Проснулся, как опять ошибся дверью, не в этот дом, не в этот мир попав.
Зачем так много обещало время, как молоко в кастрюльке убежав?!

понедельник, 29 июля 2002 
Благословенный понедельник! Жарко, жарко, пополудни, от 152-ой остались «рожки да ножки». Каких-то три-четыре последних листочка, в которых, ни малейшего просвета нет, поэтому и работы много не предвидится. Вчера смотрел центральный матч 17-го тура чемпионата по футболу, как бы вынесенный за скобки, потому что игры, собственно, будут проходить только сегодня, завтра. «Локо» добился победы 1:0, и был достоин её больше, чем «ЦСКА», оказавшись на этот момент лучше подготовленным. Теперь «Спартак» всего лишь в шаге, на расстоянии одной победы, отставая на три очка от двух главных претендентов, от которых катастрофически отставал ещё месяц тому. Ночью пришло письмо от Софы, которую, конечно, очень огорчил нетерпимо резкий тон моего письма, но, однако, и стимулировал, при всём при том, написать о житье-бытье, не придираясь к словам, не цепляясь к понятиям. Пришлось тут же ответить, просидеть, таким образом, почти до рассвета. Кстати, светать стало заметно позже, и ночью было приятно прохладно, несмотря на вернувшуюся оглушительную жару. С фуросемидом, не  знаю, как пойдут дела дальше, пока жить оказалось значительно легче.
Итак, новый день, благословенный понедельник, продолжение работы. Лиза отсыпается, благополучно вернувшись с дачи, поэтому Юля самостоятельно должна поехать к своему Деревяшкину (прекрасная фамилия для отечественного психиатра), просрочив недели две. Оля искупала деда, я ещё вчера привёл в порядок лицо, то есть жизнь входит в обычное русло.

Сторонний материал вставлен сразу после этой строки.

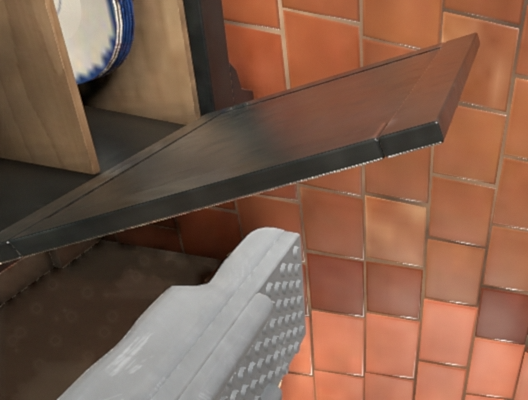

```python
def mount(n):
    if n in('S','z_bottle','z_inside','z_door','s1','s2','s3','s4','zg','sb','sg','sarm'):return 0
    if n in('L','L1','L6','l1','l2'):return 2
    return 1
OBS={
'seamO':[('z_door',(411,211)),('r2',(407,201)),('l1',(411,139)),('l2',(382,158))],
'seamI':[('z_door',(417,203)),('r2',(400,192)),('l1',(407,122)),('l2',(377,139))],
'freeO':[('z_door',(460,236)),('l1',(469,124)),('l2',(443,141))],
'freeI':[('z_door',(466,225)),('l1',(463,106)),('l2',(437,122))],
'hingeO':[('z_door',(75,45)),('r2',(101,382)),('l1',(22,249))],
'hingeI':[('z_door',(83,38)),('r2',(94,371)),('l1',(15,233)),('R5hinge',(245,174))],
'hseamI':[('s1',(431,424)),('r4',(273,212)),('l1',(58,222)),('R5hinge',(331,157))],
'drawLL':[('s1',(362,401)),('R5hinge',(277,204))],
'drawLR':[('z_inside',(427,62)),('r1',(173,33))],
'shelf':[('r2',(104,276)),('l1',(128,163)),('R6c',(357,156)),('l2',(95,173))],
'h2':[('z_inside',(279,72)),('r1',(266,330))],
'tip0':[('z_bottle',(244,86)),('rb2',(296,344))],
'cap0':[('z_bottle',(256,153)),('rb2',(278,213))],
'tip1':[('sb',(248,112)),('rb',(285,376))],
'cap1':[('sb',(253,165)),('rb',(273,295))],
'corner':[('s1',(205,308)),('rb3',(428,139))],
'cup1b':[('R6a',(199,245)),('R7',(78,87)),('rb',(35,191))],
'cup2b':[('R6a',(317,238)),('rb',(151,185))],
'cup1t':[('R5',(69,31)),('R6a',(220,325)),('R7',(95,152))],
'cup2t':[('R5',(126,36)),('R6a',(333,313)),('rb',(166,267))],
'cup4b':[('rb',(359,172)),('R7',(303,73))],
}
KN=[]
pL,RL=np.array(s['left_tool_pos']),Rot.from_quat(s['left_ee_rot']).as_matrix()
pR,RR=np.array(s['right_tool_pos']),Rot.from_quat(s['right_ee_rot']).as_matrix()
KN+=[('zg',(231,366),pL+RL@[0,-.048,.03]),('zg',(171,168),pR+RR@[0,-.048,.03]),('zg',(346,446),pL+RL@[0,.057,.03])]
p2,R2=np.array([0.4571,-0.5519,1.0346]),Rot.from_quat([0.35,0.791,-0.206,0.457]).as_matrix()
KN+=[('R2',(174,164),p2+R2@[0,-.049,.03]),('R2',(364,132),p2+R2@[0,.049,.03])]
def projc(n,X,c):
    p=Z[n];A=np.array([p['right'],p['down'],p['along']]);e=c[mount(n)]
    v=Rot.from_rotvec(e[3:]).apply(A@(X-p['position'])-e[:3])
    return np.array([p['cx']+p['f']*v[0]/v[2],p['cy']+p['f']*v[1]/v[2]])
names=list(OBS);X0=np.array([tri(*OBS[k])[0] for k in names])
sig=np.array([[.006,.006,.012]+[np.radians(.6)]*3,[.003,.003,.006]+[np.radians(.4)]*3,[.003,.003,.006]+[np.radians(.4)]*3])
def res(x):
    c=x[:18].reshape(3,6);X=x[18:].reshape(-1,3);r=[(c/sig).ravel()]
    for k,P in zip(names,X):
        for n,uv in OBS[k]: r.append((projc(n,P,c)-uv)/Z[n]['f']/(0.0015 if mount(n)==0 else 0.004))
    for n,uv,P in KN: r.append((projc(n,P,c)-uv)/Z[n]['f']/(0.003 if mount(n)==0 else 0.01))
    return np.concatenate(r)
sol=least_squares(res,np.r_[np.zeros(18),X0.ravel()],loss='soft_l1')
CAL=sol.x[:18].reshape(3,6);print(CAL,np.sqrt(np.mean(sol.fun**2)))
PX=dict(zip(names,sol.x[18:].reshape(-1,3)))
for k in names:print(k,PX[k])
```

И есть ещё время достойно завершить июль, 152-ую, текущий файл.


                ***
Надрыв ли какой ощущая, навряд ли возьмёшься за гуж,
не веришь и не завершаешь, без повода, мальчик – не муж.
Поморщишься: сыро и слякотно, и пасмурью небо свело,
как скулы оскоминой – грамотно расчёлся с безграмотным злом!
Что может уже быть хорошего – когда за душой ни шиша,
эпоха грядущего-прошлого в весёлых соблазнах прошла.
Когда молодые – другие, а ты хоть какой молодой,
в волне поколения сгинул, давно рассчитавшись с собой.
Не понято или не принято без собственных дел или школ,
торчком понимания, выменяв реальность на вечный «прикол»!



                ***
Оползают с шумом в водостоках внешним обрамленьем тишины
жидкой массой снежной те же сроки внесезонья, осени, весны.
Этакое сколько повторялось, а услышать надо: Ничего! –
как из ямы выползти упрямо, нынче попирая дно её.
Наблюдал когда-то ежедневно: до того, как поезд выходил
из туннеля, наливались светом, словно жилы рельсы впереди.

Кто-то где-то как-то бросит фразу, и приветик, «принцип домино»,
хочешь тоже вдруг увидеть ясно, как другой увидел «вот оно»!
В поиске невиданной зацепки, повторяясь до маразма фраз,
запросто теряешь полноценность, возжелав, сумеешь ли украсть?!
До испуга спазма или тика потеряв над мышцами контроль,
но переупрямив  даже лихо, набираешь опыта на роль.